8. Pro Bono Gardening

Marjorie Ann Smith is a widow who suffers from allergies and mobility problems, and none of her family lives nearby. Thankfully, a kind teenager helps her with her yard work. One evening, she asked if he’d mind helping her out with some work around the house. When she tried to tip him after, he refused. “You’re going to spoil me,” she said. Kyle responded, “somebody needs to.”

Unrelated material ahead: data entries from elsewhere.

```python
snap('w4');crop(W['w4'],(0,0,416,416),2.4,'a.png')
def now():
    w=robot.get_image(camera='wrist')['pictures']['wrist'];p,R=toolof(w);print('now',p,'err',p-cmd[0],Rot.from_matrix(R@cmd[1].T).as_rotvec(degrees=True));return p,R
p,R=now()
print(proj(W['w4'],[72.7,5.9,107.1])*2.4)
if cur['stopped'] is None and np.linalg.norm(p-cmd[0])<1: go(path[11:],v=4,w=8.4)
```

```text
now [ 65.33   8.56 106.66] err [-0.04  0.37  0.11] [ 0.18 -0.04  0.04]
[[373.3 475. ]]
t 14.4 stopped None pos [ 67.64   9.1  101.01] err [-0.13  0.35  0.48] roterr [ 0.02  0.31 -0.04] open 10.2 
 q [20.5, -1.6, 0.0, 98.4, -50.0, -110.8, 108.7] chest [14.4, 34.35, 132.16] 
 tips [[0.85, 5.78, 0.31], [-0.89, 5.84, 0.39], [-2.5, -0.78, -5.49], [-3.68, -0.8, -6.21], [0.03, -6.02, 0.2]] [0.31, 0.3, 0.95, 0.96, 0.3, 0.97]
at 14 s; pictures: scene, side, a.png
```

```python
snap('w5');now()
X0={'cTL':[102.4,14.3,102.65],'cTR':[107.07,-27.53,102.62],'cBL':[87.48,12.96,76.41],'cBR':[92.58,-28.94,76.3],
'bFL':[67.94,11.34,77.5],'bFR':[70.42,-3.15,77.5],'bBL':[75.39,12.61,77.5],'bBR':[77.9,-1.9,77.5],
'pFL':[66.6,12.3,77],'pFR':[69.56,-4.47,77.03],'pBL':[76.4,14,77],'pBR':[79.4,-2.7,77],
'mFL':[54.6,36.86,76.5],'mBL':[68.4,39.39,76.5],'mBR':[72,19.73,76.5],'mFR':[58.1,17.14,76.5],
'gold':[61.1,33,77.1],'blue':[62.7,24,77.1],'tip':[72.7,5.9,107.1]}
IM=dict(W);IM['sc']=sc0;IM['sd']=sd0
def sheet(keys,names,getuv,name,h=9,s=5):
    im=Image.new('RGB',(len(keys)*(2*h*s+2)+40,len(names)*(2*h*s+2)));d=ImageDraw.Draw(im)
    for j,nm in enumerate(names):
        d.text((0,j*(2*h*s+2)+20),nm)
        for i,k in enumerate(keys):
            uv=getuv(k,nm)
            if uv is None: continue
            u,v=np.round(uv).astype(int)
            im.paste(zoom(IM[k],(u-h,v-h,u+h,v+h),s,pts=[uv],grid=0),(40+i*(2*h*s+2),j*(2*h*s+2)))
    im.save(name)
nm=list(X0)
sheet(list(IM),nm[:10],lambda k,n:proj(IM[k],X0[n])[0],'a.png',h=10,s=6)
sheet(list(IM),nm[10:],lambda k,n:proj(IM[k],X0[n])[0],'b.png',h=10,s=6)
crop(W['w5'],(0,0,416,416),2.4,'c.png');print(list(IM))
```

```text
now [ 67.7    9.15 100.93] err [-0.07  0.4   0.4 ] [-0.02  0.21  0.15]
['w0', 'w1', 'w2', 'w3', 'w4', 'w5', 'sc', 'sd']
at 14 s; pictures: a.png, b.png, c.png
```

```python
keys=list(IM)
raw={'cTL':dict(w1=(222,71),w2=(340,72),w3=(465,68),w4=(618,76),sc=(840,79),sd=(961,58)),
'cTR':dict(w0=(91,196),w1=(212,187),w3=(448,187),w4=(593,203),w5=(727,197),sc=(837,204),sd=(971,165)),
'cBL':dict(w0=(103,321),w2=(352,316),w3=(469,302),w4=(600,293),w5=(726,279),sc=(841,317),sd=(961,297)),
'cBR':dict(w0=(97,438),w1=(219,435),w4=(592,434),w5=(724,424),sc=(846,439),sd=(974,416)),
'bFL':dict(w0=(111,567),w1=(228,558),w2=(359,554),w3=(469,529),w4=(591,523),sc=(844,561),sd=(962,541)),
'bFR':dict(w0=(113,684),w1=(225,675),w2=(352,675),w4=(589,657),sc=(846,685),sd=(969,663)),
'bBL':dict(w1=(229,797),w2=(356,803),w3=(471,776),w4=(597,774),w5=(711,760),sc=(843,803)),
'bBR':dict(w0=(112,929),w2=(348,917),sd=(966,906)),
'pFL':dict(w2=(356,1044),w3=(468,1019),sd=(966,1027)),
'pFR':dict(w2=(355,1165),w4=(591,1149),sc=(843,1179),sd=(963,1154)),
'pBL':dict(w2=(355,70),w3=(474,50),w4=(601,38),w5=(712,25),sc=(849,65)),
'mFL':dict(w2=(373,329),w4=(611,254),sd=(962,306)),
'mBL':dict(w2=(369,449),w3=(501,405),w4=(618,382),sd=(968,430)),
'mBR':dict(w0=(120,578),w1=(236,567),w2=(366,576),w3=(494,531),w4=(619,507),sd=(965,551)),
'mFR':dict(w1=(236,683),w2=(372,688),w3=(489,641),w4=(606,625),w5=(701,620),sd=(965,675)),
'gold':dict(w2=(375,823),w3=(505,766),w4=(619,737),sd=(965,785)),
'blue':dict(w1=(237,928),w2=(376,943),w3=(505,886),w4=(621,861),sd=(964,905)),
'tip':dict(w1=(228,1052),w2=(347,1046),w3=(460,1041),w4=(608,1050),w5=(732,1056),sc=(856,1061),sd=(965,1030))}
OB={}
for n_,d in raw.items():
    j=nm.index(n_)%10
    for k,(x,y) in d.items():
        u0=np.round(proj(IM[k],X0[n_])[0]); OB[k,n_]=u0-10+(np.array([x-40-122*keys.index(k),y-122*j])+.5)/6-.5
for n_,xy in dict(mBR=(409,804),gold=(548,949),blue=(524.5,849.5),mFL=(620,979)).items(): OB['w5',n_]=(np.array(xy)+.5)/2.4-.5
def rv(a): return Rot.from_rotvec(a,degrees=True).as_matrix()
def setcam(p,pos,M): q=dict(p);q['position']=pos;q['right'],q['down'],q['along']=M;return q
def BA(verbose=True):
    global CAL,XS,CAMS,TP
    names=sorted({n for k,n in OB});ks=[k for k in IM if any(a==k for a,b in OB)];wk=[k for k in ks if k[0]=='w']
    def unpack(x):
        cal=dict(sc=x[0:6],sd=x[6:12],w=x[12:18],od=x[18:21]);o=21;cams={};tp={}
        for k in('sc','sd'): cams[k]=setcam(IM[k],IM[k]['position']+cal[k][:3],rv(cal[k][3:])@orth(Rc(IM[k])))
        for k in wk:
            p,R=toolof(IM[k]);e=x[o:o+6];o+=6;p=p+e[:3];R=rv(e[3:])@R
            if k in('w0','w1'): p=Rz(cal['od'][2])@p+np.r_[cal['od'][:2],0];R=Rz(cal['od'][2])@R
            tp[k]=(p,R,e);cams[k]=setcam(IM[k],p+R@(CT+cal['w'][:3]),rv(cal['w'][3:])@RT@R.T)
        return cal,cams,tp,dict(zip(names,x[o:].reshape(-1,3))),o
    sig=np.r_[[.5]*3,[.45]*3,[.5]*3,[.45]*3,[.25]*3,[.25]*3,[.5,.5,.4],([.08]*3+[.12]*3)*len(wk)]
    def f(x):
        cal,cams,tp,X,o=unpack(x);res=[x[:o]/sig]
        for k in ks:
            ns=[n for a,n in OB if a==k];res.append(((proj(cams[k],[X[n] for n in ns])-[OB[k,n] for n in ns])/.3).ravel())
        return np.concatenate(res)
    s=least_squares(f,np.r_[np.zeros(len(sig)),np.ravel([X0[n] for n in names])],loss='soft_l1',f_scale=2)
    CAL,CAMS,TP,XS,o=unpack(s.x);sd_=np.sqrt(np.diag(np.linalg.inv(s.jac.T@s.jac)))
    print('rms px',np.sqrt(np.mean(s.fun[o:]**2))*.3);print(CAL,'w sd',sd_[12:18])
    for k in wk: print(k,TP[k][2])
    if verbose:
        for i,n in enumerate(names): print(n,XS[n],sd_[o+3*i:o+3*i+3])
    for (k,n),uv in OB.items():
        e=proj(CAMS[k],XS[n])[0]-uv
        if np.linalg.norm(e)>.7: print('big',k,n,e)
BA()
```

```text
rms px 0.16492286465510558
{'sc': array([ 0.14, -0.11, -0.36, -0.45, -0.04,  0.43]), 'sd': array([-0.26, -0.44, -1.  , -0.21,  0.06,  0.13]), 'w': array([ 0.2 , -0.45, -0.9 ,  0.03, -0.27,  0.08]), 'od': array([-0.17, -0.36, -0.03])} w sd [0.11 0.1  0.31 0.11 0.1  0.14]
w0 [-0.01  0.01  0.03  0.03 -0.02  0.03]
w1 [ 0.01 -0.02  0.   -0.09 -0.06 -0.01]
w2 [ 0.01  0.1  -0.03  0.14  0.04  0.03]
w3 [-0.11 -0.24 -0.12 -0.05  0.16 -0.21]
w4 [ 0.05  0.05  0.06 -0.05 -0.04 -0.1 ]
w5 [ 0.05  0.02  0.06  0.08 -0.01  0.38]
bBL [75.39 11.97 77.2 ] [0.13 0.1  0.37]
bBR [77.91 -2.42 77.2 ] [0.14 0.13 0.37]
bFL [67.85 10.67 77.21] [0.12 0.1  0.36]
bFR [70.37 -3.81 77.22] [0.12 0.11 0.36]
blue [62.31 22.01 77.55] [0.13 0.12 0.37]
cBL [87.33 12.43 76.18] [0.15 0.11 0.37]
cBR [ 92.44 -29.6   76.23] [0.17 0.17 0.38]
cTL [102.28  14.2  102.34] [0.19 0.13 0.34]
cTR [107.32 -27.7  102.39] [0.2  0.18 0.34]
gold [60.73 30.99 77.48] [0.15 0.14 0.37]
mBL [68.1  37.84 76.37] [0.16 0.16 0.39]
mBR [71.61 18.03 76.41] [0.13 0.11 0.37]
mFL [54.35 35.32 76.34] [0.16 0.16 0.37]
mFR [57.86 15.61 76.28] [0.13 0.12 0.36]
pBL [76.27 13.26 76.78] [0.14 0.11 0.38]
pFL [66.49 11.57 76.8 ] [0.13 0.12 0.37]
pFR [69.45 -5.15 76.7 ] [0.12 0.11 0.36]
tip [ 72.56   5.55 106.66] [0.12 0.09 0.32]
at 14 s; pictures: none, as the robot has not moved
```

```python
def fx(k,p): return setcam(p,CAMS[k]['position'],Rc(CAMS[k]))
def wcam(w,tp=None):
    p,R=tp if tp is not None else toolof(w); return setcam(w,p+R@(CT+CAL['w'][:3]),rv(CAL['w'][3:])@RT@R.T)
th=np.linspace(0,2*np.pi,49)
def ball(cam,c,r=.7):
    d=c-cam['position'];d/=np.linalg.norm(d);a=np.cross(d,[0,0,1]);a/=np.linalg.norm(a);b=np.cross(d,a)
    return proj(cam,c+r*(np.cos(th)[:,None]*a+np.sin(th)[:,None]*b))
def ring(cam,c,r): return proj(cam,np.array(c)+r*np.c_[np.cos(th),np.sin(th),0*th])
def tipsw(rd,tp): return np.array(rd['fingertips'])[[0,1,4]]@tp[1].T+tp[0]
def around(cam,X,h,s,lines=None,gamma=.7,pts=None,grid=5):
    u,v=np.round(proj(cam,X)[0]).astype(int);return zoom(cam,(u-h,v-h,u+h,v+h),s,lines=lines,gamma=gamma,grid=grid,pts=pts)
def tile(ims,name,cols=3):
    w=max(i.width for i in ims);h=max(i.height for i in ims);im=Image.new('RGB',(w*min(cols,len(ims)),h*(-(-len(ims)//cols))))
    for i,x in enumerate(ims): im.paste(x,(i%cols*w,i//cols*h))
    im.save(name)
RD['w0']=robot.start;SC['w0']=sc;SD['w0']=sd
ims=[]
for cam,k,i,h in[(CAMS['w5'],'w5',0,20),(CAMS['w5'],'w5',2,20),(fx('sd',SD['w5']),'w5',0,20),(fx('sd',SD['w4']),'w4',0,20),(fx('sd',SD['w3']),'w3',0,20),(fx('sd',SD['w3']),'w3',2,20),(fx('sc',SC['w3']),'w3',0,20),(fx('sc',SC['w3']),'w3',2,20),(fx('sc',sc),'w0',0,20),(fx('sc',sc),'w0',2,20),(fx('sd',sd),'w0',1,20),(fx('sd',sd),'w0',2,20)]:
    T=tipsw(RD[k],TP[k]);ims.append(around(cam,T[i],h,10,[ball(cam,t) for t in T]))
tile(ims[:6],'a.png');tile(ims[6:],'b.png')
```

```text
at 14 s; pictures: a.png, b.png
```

9. The Heavenly Job References

Betty Tenney used to work as a nurse’s aide in a hospital, where she befriended an elderly patient. They shared stories and jokes – she even revealed her lifelong dream of being an illustrator. Once, after she mentioned to her about her sorrowful apartment and cheap furniture, she said, “Maybe one day a good leprechaun will come and help you.” Soon afterward, she passed away. A couple of days later, there was a knock on Betty’s door. It was the patient's son with a truckload of furniture for her. It had belonged to his mother, and she wanted Betty to have it. Then he handed her this note: “Betty, I promise to put in a good word for you in Heaven so you can get the job you’ve always wanted.” Just three months later, she got an illustrating job. Her friend had kept her promise.

10. Sharing in the Rain

Raimo Moysa was running through the streets of New York, soaking wet thanks to a sudden storm, when suddenly he heard a voice: “Do you need an umbrella?” It was a woman standing in the doorway of a hotel. She grabbed an umbrella and handed it to him, saying, “ Now you have at least one more reason to believe there’s humanity in this world.” Continuing on his way, he was now not only protected by an umbrella, but also by the kindness that shows up every now and then in this world.